DeePKS Model for Halide Perovskites with the Accuracy of a Hybrid Functional

Accurate prediction of the electronic structure properties of halide perovskites plays a significant role in the design of highly efficient and stable solar cells. While density functional theory (DFT) within the generalized gradient approximation (GGA) offers reliable prediction in terms of lattice constants and potential energy surface for halide perovskites, it severely underestimates the band gap due to the lack of a non-local exact exchange term, which exists in computationally expensive hybrid functionals.
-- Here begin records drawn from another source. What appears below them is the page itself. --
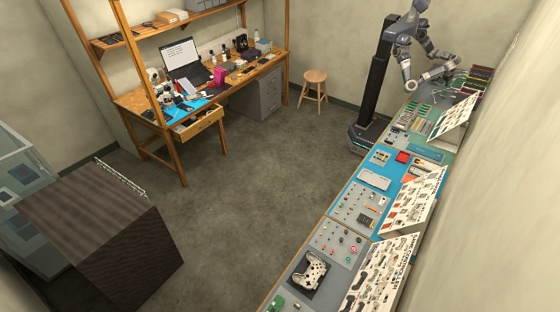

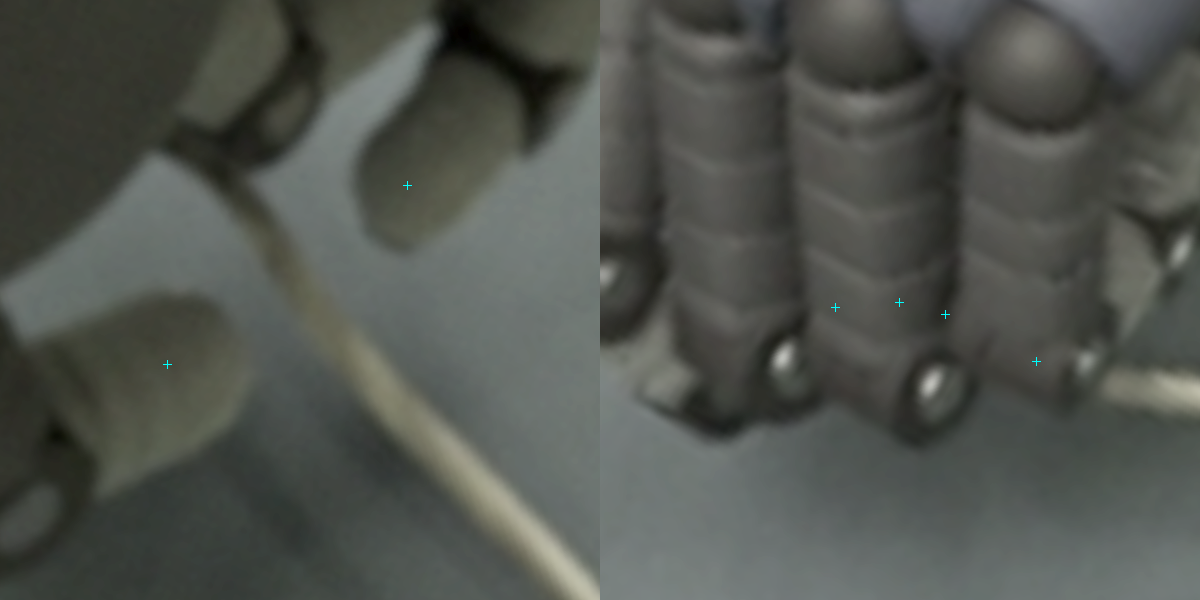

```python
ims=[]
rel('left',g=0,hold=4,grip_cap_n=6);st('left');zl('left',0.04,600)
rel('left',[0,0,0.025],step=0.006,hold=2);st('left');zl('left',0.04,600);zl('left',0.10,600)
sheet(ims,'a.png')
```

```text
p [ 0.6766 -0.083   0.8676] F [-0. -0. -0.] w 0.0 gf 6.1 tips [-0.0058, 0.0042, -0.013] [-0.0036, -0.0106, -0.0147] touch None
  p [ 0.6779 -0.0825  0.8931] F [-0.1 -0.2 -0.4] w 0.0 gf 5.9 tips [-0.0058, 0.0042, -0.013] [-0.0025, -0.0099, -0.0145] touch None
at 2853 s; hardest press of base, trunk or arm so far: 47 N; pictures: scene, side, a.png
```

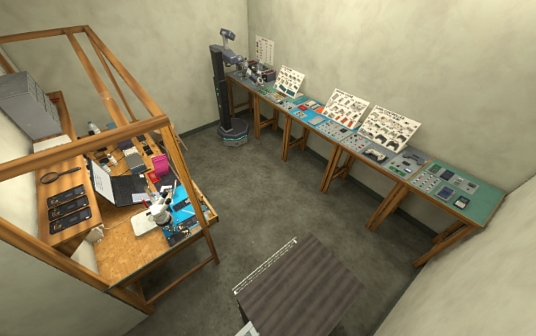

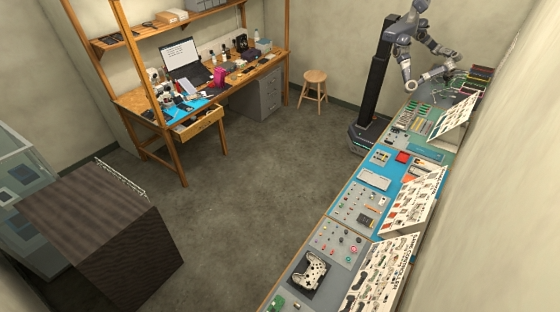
In this work, a universal Deep Kohn-Sham (DeePKS) model based on a neural network is trained so as to enable electronic structure calculations with the accuracy of the hybrid functional HSE06 and efficiency comparable to the GGA functional for a plethora of halide perovskites, i.e., ABX(3) (A = FA, MA, Cs; B = Sn, Pb; X = Cl, Br, I), as well as two types of Ruddlesden-Popper perovskites. Forces, band gaps, and density of states (DOS) predicted by our DeePKS model for all aforementioned perovskites are in good agreement with the HSE06 results, with significantly improved efficiency. In addition, even though the spin-orbit coupling (SOC) effect has not been taken into consideration during the training process, DeePKS + SOC offers a highly consistent band gap and DOS as compared to HSE06 + SOC for Pb-containing systems. We believe that such a DeePKS model can be readily applied for an accurate yet efficient prediction of various properties for the family of halide perovskites.